Les résultats ont été frappants, car les personnes sans expérience cinématographique avaient beaucoup de mal à interpréter presque tous les clips. Lorsqu'on leur a demandé de décrire les clips, ces téléspectateurs naïfs ne pouvaient pas lier les actions d'un tir à l'autre. Toutes ces transitions seraient évidentes pour nous et étaient bien comprises par les villageois turcs qui connaissaient bien les films. Il est intéressant de noter que les téléspectateurs naïfs comprenaient bien les raccourcis, bien qu'à première vue, cela semble être une transition plutôt difficile à suivre car deux événements disparates sont supposés se produire en même temps. Cette édition, cependant, était la seule qui ne nécessitait pas de comprendre qu'un laps de temps s'était écoulé entre les modifications. Ainsi, on pourrait prédire que d'autres techniques d'édition basées sur le temps, telles que des fondus ou des fondus, qui sont utilisées pour indiquer qu'une durée prolongée est passée, ou de la musique harpe et des images floues pour indiquer un flashback, seraient extrêmement difficiles à interpréter. Les indicateurs du temps passé au laser semblent être des conventions particulièrement arbitraires.

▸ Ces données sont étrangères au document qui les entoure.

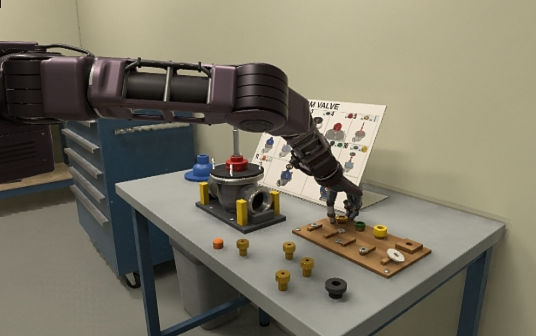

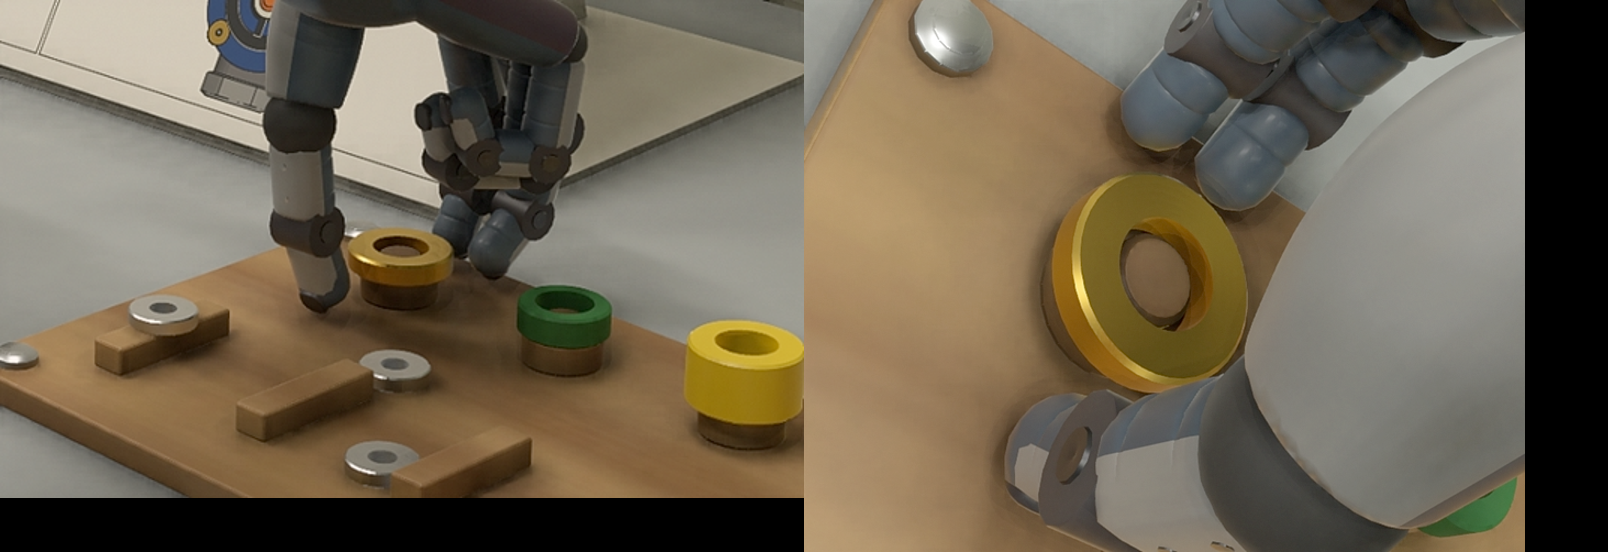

Grâce à d'innombrables visionnements de films et d'émissions de télévision, nous sommes tellement habitués aux techniques d'édition de films que nous les remarquons à peine. Bien sûr, à un moment donné, nous avons tous dû faire l'expérience de films pour la première fois. Peut-être, comme avec d'autres expériences apprises, telles que la lecture, la conduite et les compétences sportives, notre compréhension de la façon dont les histoires sont racontées à travers des images en mouvement est acquise à travers des expositions multiples. C'est-à-dire que nous maîtrisons la «grammaire» du montage. Ce qui est difficile à apprécier maintenant, et ce que montre l'étude de Schwan et Indira, c'est que notre expérience cinématographique est en partie un phénomène appris qui est étroitement lié à nos connaissances sur la façon dont les films sont édités, une connaissance qui a été inconsciemment apprise. de nombreuses heures à regarder des images en mouvement affichées sur un écran.